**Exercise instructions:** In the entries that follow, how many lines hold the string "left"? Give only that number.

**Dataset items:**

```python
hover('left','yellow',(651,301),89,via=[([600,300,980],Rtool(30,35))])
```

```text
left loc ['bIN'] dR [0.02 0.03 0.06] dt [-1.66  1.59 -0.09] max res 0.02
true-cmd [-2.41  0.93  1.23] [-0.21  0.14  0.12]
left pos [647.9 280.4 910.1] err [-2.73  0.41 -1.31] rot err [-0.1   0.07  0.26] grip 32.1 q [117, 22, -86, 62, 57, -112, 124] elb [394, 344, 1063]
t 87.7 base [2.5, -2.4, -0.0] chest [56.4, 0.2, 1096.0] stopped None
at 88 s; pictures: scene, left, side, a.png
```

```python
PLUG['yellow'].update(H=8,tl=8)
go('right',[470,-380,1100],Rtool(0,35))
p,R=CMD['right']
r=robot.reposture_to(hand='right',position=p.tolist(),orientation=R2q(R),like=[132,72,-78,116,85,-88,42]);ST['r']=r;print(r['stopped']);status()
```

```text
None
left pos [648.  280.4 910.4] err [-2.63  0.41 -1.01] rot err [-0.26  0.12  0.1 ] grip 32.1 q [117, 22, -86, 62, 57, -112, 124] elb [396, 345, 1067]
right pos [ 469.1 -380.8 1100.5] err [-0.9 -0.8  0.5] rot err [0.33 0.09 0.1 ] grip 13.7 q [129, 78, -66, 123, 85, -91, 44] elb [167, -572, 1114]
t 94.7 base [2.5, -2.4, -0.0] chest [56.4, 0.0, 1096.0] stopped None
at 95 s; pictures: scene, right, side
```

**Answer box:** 5